14 days that shook the Murdochs and a strike at the BBC

On 30 June, I was demonstrating outside the Department of Culture Media and Sport offices, just off Trafalgar Square in London. There was a general feeling that it was only a matter of time before Jeremy Hunt MP would waive through the takeover of BSkyB by News Corporation and we were there to tell whoever wanted to listen that the revised terms for the deal were not worth the paper they were written on.

Just 14 days later the bid was withdrawn (13 July), the News of the World closed and journalists and production workers sacked in an attempt to Keep Rebekah Brooks in her job and purge News International of a contaminated product.  As if liberated from a tyranny, parliament united in its condemnation of News International over their unethical journalistic operations and called for Murdoch to withdraw his bid for BSkyB, which he did just before the debate started. Since then it’s been downhill all the way for the Murdochs: Andy Coulson arrested and charged; Les Hilton CEO of Dow Jones and Rupert’s right-hand man at News Corporation in the US resigned in an attempt to limit the damage to Murdoch’s vast US media interests; and today Rebekah Brooks who resigned on Friday, was arrested ‘by appointment’ by the police in London earlier today. Further revelations include the details of close relationship between Prime Minister Cameron and News International, meeting Brooks five times in the past 14 months, two meetings with James Murdoch, and one with Rupert Murdoch shortly after he became prime minister in May.

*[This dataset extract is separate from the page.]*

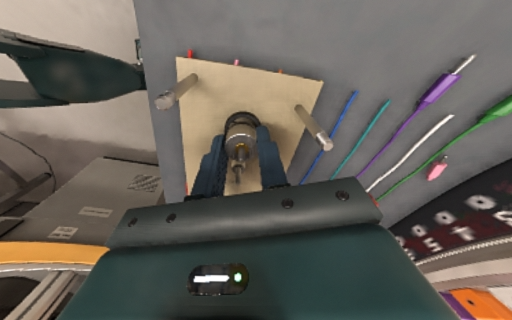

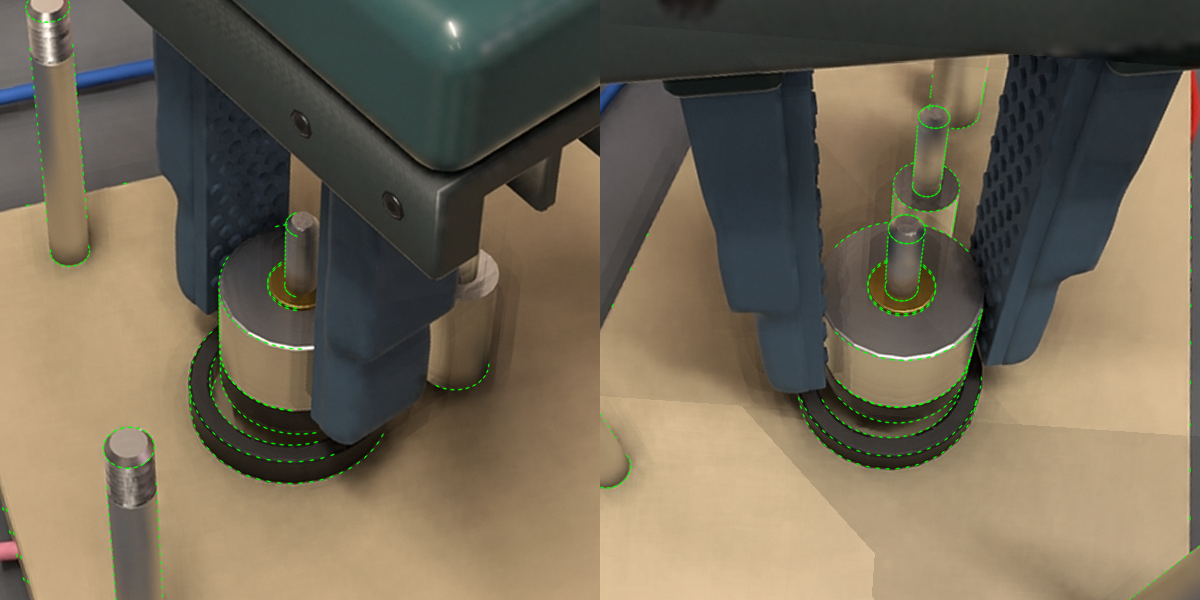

On Tuesday, the day Brooks and the Murdochs are scheduled to appear before the Commons Culture select committee, the government will announce the terms of reference for the Leveson’s inquiry into the phone hacking scandal. It will have the power to call Prime Ministers past and present to give evidence, could open up a Pandora’s Box of examples where senior politicians have bowed to the hidden commercial agendas of media proprietors. But there are some serious questions to be asked about Lord Justice Leveson. The Lord Justice it appears was the trial judge who threatened to jail NUJ member and former Manchester Evening News crime reporter, Steve Panter, when he refused to give up the source of a story that Greater Manchester Police had identified a suspect for the Manchester bomb. Maybe he has moved on from those days. One hopes so!

Meanwhile what was not so well reported was the 24 hour strike by NUJ BBC journalists against compulsory redundancies, on the day Brooks resigned. It left the BBC without some of their well known reporters, Nick Robinson, Robert Peston and Laura Kuenssberg to name but three. BBC2’s Newsnight was off the air and BBC1’s Breakfast was replaced by a BBC News Channel item. There were picket lines outside BBC premises across the UK and they admitted that that there had been wide disruption to services. And the BBC management still refuses to involve the conciliation service ACAS to help it reach a settlement with the NUJ.

Now it’s the turn of the Met Police to feel the heat, and not before time!